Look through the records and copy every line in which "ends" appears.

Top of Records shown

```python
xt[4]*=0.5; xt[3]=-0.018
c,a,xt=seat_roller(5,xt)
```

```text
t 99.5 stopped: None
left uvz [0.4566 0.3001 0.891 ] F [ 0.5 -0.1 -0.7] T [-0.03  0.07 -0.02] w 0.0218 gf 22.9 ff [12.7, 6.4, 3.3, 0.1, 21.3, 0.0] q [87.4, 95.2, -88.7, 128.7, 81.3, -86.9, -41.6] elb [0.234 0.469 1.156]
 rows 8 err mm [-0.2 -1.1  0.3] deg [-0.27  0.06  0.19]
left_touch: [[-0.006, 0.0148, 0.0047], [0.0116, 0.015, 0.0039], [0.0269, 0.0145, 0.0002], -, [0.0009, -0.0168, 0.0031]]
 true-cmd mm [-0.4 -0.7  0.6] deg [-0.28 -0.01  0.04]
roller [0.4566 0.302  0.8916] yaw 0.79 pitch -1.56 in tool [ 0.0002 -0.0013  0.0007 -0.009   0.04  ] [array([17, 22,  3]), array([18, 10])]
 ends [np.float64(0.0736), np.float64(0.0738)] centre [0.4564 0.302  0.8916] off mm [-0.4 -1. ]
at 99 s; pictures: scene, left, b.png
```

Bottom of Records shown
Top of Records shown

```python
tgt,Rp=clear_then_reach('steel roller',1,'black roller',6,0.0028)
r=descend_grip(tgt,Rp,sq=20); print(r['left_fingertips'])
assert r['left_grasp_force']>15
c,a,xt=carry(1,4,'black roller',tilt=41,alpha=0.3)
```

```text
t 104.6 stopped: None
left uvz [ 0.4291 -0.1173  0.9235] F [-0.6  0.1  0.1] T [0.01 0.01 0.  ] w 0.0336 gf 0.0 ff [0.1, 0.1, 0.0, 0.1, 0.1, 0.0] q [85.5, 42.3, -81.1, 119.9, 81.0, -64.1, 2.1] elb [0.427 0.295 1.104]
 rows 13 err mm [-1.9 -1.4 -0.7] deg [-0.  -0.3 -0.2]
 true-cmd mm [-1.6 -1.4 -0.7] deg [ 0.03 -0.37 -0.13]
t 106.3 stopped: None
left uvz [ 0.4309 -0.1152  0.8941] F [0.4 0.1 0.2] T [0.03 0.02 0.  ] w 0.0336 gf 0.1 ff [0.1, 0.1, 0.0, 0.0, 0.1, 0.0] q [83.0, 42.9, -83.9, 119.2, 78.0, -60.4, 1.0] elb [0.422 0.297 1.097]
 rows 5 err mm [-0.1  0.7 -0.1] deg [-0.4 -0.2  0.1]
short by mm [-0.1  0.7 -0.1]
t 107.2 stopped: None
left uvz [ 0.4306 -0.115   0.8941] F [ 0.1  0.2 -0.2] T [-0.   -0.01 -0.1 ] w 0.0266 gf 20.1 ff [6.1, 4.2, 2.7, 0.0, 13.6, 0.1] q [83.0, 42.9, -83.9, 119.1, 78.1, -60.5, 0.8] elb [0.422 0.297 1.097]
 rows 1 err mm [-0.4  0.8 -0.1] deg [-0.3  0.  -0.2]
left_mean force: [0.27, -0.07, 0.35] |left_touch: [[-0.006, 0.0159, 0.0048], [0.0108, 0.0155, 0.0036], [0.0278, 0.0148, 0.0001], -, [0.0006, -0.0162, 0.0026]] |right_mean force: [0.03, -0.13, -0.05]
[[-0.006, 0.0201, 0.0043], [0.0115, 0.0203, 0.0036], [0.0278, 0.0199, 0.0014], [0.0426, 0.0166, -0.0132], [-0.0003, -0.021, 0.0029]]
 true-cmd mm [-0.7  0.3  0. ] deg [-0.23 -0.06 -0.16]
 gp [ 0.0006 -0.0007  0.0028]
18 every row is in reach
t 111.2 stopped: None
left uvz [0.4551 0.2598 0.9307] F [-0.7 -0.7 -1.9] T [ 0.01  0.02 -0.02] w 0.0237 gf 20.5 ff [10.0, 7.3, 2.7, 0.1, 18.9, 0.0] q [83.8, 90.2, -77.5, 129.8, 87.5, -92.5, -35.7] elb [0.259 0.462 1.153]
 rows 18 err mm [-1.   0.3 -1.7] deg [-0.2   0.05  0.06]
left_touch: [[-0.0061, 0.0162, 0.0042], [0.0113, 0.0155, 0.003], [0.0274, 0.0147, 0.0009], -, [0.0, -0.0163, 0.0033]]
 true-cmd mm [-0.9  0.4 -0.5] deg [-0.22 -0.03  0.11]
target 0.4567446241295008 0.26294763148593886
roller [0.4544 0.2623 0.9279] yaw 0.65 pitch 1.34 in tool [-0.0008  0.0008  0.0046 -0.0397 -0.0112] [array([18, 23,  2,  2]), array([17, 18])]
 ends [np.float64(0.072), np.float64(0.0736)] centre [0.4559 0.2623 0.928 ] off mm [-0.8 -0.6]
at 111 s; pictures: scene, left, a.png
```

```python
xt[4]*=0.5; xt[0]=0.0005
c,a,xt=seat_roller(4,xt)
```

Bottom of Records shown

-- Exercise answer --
 ends [np.float64(0.0736), np.float64(0.0738)] centre [0.4564 0.302  0.8916] off mm [-0.4 -1. ]
 ends [np.float64(0.072), np.float64(0.0736)] centre [0.4559 0.2623 0.928 ] off mm [-0.8 -0.6]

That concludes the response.